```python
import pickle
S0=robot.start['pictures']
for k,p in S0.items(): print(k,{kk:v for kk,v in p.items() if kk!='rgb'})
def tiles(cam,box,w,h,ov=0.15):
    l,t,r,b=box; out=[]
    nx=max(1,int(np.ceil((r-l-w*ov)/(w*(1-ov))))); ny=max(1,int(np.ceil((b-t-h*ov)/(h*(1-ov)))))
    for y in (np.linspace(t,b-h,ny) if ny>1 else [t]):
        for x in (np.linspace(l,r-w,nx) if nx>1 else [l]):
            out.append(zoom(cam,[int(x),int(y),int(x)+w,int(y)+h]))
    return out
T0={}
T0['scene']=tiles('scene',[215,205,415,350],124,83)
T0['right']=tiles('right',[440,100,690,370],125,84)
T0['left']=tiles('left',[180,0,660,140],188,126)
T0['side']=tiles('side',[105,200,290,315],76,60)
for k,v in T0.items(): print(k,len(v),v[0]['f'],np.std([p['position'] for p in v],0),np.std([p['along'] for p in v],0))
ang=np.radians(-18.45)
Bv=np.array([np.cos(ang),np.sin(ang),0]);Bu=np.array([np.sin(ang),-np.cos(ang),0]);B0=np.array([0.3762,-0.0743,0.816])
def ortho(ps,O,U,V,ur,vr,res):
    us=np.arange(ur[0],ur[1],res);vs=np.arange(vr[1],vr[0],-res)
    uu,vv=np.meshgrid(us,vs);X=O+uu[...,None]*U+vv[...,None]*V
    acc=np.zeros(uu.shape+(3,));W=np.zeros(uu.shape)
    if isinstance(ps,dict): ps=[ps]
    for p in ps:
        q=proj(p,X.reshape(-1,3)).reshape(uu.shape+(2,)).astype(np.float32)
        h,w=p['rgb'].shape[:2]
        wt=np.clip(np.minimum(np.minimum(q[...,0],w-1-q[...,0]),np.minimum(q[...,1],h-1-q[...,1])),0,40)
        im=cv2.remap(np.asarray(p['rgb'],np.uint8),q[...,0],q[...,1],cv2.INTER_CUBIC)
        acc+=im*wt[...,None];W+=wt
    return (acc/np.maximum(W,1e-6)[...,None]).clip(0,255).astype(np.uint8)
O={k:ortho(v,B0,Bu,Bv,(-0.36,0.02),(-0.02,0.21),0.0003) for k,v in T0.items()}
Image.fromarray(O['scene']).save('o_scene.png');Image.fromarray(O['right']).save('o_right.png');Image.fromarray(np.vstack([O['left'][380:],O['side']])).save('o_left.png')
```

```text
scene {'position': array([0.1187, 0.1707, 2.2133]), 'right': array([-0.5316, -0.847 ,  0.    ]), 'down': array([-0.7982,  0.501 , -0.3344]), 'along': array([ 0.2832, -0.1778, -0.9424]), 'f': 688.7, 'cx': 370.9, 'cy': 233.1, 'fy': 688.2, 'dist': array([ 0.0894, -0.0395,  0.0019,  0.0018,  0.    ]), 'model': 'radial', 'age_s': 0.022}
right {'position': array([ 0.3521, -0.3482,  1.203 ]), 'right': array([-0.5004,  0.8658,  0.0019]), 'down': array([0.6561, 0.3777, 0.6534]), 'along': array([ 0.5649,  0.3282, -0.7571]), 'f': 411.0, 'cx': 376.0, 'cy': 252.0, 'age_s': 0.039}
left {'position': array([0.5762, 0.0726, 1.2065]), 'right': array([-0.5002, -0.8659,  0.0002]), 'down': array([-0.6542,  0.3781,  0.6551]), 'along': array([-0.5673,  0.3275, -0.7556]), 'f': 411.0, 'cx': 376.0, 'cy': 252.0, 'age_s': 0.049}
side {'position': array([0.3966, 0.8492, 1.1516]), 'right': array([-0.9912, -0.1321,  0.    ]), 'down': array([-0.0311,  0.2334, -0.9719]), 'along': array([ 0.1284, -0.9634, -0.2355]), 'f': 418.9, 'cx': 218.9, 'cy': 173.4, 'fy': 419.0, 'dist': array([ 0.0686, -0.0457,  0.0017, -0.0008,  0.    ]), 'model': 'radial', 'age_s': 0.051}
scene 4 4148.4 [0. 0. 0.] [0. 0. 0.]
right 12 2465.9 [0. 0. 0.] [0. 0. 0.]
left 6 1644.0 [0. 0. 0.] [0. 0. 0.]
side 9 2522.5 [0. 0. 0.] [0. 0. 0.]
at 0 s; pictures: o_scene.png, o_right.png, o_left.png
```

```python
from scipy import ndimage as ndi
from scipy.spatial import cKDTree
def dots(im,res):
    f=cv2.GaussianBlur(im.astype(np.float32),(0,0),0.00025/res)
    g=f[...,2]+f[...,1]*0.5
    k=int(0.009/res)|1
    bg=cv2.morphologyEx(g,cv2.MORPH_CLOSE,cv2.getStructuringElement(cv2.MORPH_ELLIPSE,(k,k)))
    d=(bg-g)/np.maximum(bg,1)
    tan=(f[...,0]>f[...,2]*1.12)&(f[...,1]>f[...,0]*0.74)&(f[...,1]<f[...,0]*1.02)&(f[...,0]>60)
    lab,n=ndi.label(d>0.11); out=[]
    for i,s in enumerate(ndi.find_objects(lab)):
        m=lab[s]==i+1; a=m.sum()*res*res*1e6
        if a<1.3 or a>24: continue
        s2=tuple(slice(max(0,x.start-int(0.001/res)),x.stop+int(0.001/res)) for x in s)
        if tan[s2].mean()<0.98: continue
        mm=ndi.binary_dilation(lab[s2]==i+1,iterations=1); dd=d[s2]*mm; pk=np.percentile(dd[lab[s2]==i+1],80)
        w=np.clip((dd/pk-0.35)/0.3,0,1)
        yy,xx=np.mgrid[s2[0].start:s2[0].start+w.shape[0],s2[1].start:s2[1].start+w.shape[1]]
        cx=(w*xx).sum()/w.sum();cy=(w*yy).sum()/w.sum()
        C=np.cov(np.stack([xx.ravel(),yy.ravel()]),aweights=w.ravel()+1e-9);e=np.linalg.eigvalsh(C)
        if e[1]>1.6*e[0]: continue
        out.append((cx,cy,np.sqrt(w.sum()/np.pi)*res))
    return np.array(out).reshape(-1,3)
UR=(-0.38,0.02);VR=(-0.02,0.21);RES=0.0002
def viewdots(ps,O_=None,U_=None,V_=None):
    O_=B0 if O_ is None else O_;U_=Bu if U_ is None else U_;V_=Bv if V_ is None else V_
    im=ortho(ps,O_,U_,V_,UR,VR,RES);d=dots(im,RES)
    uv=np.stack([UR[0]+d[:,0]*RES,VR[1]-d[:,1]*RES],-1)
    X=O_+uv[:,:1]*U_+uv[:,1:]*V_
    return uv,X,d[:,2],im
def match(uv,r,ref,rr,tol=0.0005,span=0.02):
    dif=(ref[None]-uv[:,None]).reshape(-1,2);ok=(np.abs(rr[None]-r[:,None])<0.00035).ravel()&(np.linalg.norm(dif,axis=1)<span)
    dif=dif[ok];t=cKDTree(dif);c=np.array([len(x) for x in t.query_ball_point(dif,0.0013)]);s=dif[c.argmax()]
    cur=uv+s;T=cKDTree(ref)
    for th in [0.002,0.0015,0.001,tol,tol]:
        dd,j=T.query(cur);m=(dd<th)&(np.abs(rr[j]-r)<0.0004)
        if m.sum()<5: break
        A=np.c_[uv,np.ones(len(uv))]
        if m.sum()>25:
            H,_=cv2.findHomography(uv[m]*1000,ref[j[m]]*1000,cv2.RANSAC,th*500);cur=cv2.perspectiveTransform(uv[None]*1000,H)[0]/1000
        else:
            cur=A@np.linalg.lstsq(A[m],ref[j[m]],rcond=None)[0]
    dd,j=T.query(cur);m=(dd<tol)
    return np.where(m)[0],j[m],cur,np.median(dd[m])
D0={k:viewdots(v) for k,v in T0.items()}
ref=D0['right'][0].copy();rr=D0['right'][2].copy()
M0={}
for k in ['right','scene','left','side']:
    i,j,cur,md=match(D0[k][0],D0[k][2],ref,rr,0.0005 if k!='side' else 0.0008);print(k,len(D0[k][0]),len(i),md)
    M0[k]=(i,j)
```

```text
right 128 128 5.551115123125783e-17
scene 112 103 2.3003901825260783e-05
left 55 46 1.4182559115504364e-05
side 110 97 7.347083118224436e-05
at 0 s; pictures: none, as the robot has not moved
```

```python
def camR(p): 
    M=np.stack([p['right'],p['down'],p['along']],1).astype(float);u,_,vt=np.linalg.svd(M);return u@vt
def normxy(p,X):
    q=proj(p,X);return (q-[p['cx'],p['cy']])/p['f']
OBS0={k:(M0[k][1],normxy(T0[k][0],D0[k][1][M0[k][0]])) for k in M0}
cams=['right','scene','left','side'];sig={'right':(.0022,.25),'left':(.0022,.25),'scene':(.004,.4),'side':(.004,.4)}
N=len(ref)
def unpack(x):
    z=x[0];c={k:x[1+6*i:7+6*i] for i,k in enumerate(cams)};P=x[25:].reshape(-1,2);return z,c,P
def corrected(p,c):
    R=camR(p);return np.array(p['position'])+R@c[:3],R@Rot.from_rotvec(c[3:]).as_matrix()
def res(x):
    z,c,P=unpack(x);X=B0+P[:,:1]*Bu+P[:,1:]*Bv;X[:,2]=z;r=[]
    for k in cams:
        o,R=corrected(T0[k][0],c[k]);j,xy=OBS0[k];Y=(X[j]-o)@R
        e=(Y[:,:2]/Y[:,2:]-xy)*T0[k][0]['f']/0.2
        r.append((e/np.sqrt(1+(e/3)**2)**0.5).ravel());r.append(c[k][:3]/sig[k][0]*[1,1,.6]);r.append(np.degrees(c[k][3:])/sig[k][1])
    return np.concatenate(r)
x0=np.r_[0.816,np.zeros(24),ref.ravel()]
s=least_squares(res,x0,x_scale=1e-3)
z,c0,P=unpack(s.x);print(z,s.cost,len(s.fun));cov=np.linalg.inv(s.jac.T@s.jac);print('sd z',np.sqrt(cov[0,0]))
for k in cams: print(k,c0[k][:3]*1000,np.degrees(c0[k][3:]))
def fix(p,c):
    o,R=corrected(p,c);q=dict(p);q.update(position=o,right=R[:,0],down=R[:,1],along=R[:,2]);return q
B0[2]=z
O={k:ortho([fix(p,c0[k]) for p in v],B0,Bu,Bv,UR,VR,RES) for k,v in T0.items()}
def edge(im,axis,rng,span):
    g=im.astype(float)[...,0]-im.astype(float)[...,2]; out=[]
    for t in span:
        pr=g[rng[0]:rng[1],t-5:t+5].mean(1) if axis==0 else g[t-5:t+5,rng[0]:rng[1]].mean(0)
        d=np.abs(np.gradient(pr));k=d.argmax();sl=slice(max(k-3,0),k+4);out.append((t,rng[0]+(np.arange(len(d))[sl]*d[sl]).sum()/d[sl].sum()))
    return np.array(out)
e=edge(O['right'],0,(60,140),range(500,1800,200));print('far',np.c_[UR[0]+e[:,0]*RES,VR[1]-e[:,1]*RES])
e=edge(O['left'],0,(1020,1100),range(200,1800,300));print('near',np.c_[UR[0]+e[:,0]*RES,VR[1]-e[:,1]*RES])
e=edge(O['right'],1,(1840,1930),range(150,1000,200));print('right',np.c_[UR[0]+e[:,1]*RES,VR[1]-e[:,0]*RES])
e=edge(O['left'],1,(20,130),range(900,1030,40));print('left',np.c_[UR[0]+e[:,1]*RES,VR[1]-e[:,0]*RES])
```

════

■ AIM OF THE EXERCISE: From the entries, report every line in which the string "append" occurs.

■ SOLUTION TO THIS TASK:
            out.append(zoom(cam,[int(x),int(y),int(x)+w,int(y)+h]))
        out.append((cx,cy,np.sqrt(w.sum()/np.pi)*res))
        r.append((e/np.sqrt(1+(e/3)**2)**0.5).ravel());r.append(c[k][:3]/sig[k][0]*[1,1,.6]);r.append(np.degrees(c[k][3:])/sig[k][1])
        d=np.abs(np.gradient(pr));k=d.argmax();sl=slice(max(k-3,0),k+4);out.append((t,rng[0]+(np.arange(len(d))[sl]*d[sl]).sum()/d[sl].sum()))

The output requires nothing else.